Mit Printivate hat 3D Hubs letztes Jahr eine Firma aufgekauft, die per Software 3D-Modelle optimiert- „ohne 3D-Druck bräuchten wir keine File-Optimierer und heute arbeitet ein ganzen Team exklusiv daran“, sagt Fisher Wilson.

Auch beim französischen Dienstleister Sculpteo gibt es Mitarbeiter aus den „neuen Jobprofilen, die sich speziell mit den 3D-Softwares auseinandersetzten, um 3D-Druck-spezifische Probleme zu lösen“, so Marine Coré-Baillais.

Welche Industrien suchen nach 3D-Druckexperten?

Nachdem die Jobprofile identifiziert wurden, stellt sich die Frage, welche Industrien stellen Menschen mit profunder 3D-Druckexpertise ein? 3D-Hubs geht davon aus, dass mit dem 3D-Druck flächendeckend in jeder Industrie Stellen mit einem Hintergrund in additiver Fertigung gesucht werden. Speziell sieht das holländische Unternehmen einen steigenden Bedarf in der Gesundheitsbranche und in Ingenieursberufen. Begründet ist dies durch einen momentanen Fokus auf die Materialforschung. Fortschritte in diesem Bereich eröffnen ganz neue Möglichkeiten, die die Adaptierung der 3D-Drucktechnologie in jenen Industrien beschleunigen und somit der Bedarf an Fachpersonal steigt.

Berufe im 3D-Druck

Berufe im 3D-Druck

Kraftstoff-Düse für Boeing-Maschinen. Integration von 20 Einzelteilen zu einem Einzelstück per 3D-Druck.

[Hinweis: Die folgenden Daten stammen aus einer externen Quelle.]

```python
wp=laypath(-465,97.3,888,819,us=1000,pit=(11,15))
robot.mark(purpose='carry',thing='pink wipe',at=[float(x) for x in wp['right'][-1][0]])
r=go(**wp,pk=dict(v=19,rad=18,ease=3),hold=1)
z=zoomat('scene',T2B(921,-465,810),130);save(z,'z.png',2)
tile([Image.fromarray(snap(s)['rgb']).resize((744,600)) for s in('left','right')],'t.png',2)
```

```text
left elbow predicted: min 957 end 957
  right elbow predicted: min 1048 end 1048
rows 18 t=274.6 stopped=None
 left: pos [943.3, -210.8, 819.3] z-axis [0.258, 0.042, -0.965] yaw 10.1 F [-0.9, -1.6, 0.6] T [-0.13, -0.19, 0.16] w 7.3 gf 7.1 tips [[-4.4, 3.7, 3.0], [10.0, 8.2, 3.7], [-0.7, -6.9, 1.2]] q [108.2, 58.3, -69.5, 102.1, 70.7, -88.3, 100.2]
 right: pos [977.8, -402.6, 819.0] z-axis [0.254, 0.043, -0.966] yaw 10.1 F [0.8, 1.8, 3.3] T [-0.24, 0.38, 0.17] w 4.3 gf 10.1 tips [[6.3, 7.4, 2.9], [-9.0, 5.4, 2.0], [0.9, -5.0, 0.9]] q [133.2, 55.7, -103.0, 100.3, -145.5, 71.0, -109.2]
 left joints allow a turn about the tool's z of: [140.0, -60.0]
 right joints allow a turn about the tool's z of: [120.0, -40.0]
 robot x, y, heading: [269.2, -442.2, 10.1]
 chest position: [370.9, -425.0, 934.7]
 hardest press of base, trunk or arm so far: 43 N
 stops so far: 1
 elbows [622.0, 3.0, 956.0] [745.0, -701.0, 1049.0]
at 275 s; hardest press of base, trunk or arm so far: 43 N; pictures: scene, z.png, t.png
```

Weitere Sektoren, die auf der Suche nach 3D-Druckexperten sind, sind laut BigRep Germany Großindustrien wie die Automobil- und Luftfahrtbranche. Experten für 3D-Druck Hard- und Software sind in der Lage effiziente Bauteile für Autos und Flugzeuge herzustellen, die Gewicht- und Spritverbrauch und somit Kosten deutlich verringern, siehe am Beispiel der Boeing Kraftstoff-Düse.

Die additive Fertigung eine Gefahr?

Der 3D-Druck steckt trotz der breiten Anwendungsmöglichkeiten und den Fortschritten noch am Anfang der Entwicklung. „In Zukunft“, so Gesa Schneider „werden viele Stellen [des produzierenden Gewerbes] wieder in das eigene Land verlegt, so dass die Produkte neben dem Konsumenten hergestellt werden, was positive Auswirkungen auf die Umwelt haben wird.“

Das Potential ist vorhanden, aber noch lange nicht ausgeschöpft, denn die Art und Weise, wie Sachen produziert werden, werden immer noch von traditionellen Herstellungsverfahren wie Press-, Guss- und Fräsmethoden dominiert. „Wir sind noch weit von einer Welt entfernt, in der der 3D-Druck Jobs aus dem Konstruktions- und Produktionsgewerbe, die traditionelle Verfahren einsetzt von Online-Druckserviceplattformen ersetzt werden“, konkludiert Marine Coré-Baillais.

Auf kurze Sicht ist der 3D-Druck keine Gefahr für bestehende Berufssparten. Die Entwicklung dürfte noch einige Jahre oder gar Jahrzehnte andauern. Langfristig gesehen hat der 3D-Druck das Potential die Welt effizienter zu machen. Damit einher gehen jedoch Rationalisierungen bestimmter Berufsgruppen wie z.B. im produzierenden Gewerbe.